There were several. They gave participants an experience of direct democracy, no matter how imperfect, in stark contrast with the corporate-controlled farce that passes for democracy in the U.S.  They gave participants many opportunities for voluntary cooperation, in contrast to the “normal” authoritarian manner of organizing work. They helped participants overcome the disempowering isolation that is a plague in this country; there is strength in numbers–something almost impossible to appreciate as an isolated individual. The encampments politicized at least some of the homeless.
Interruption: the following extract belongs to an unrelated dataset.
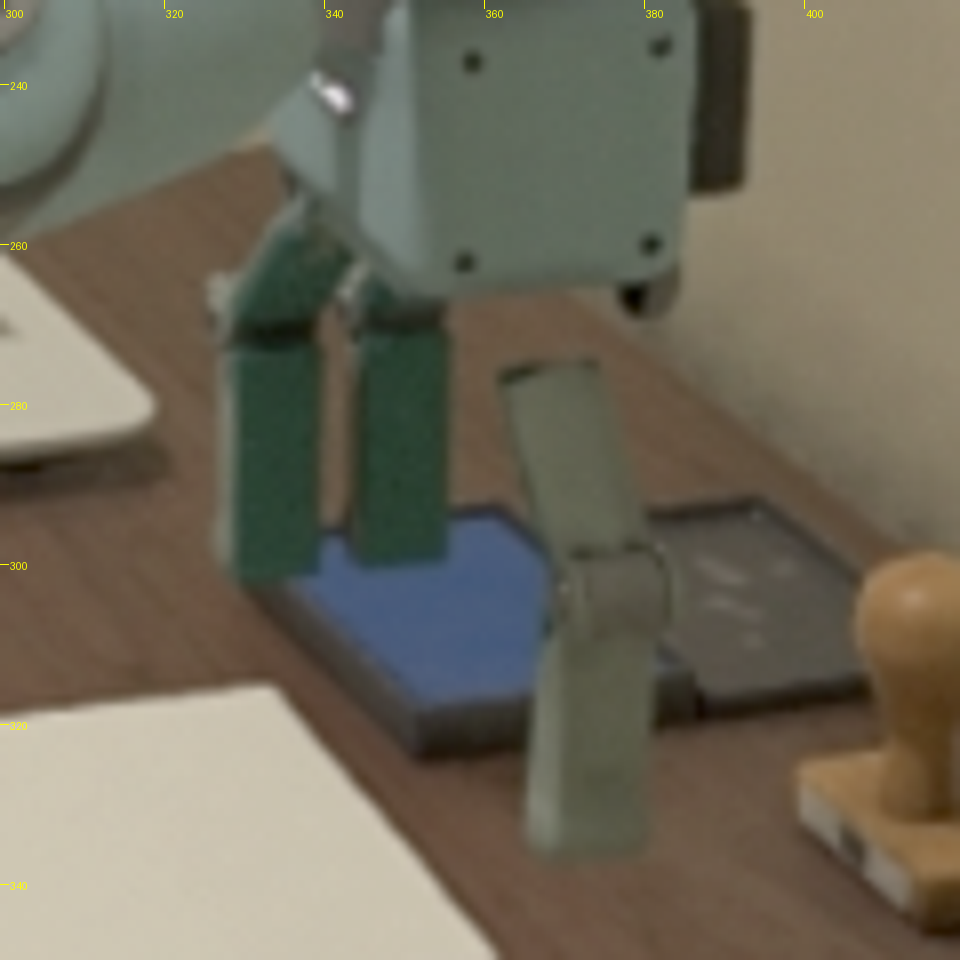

They spawned other political projects, notably the occupation of vacant and abandoned buildings. And they were gathering steam–attracting more and more participants–when the police shut them down.

In short, the Occupy movement provided its participants with a glimpse, no matter how imperfect and short lived, of what life could be like in a free society, and it showed real promise of fostering further, fundamental change.

Other public space occupations will likely show similar promise, and will almost certainly face similar repression.